Wir brauchen ein Zusammenspiel aus verschiedenen Flexibilitätsoptionen: Batteriespeicher, Biomasse, viele dezentrale Speicher, intelligente Netze und Smart Meter. Auch Elektroautos und Wärmepumpen können eingebunden werden. Technisch ist das alles machbar. Andere Länder setzen das längst um – nur in Deutschland kommen wir kaum voran. Und bis neue Gaskraftwerke in Betrieb sind, können diese Flexibilitäten längst genutzt werden. Im Resultat hätten wir dann teure ungenutzte Kapazitäten. Das kann keiner wollen.
Funktioniert das auch in der Praxis oder ist das reine Theorie?
In Deutschland ist es derzeit leider noch Theorie, vor allem wegen fehlender Digitalisierung und Regulierung. Aber technisch funktioniert das System. Es würde regionale Wertschöpfung stärken und den Bedarf an zentralen fossilen Kraftwerken deutlich reduzieren.
Was bedeutet die aktuelle energiepolitische Ausrichtung für ein Unternehmen wie PNE?
Wenn fossile Energien politisch wieder stärker gewichtet werden, kann das den Ausbau erneuerbarer Energien bremsen. Das hätte direkte Folgen: geringere Ausschreibungsvolumina, weniger realisierte Projekte – und damit ein Risiko für das Erreichen des 80-Prozent-Ziels bis 2030.
Dabei wurde 2025 doch viel Windkraft zugebaut. Müsste die Stimmung nicht besser sein?
Ich bin grundsätzlich Optimist. Aber die Branche steht vor großen Herausforderungen. Der Wettbewerbsdruck steigt, die Margen sinken, Netzanschlüsse werden schwieriger. Das ist keine einfache Phase, auch wenn die Ausbauzahlen kurzfristig gut aussehen.
Sind manche Wind- oder Solarprojekte wirtschaftlich nicht mehr darstellbar?
Ja, das sehen wir bereits in der Branche. In der letzten Ausschreibung blieben viele Projekte ohne Zuschlag. Einige davon werden nicht mehr umgesetzt oder müssen komplett neu geplant werden. Das gefährdet die jährlichen Ausbauziele erheblich.
Wie schätzen Sie die weitere Entwicklung beim Ausbau der erneuerbare Energien ein?

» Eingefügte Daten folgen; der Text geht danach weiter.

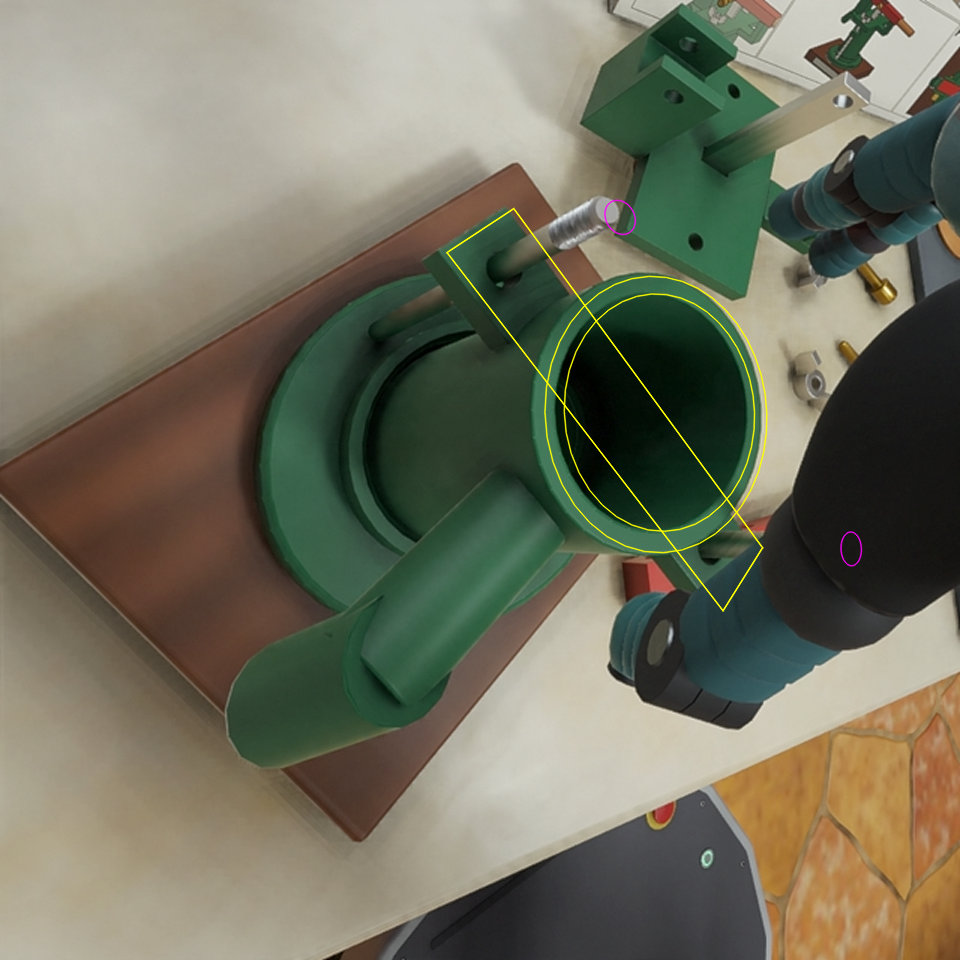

Wenn die Rahmenbedingungen nicht angepasst werden, werden wir die Ziele klar verfehlen. Statt zehn Gigawatt pro Jahr drohen geringere Zubauraten. Darauf muss politisch reagiert werden – mit realistischen Ausschreibungsvolumina und verlässlichen Bedingungen.
Sind Sie froh, dass PNE auch international tätig ist?

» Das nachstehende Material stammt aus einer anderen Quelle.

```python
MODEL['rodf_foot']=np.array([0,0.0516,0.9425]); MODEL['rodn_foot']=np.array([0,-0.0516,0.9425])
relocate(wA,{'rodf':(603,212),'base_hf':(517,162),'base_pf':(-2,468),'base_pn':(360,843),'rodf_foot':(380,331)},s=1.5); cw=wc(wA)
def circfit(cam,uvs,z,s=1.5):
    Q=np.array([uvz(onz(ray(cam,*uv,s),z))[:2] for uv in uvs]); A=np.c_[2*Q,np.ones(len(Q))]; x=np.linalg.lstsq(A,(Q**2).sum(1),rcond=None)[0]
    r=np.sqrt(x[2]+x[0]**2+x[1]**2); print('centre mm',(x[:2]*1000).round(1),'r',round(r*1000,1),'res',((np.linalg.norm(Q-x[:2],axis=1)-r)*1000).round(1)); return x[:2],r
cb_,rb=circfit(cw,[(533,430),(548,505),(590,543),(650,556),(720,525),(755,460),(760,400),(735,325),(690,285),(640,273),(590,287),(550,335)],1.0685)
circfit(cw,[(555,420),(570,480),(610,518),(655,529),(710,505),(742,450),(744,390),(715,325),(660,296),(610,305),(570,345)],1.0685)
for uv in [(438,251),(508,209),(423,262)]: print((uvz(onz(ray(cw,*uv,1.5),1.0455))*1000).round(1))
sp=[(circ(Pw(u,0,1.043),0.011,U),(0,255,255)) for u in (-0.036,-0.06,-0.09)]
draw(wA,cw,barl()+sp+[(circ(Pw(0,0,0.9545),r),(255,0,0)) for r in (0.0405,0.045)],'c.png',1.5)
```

Ja, das gibt Stabilität und schafft Diversifikation. Aber auch andere Länder sind keine Selbstläufer – man denke an die Diskussionen in Frankreich. Trotzdem: Deutschland ist sehr attraktiv und kommt aus einer sehr komfortablen Ausgangslage. Umso mehr fällt auf, wie schnell sich die Dynamik ins Negative drehen kann. Das ist die eigentliche Herausforderung.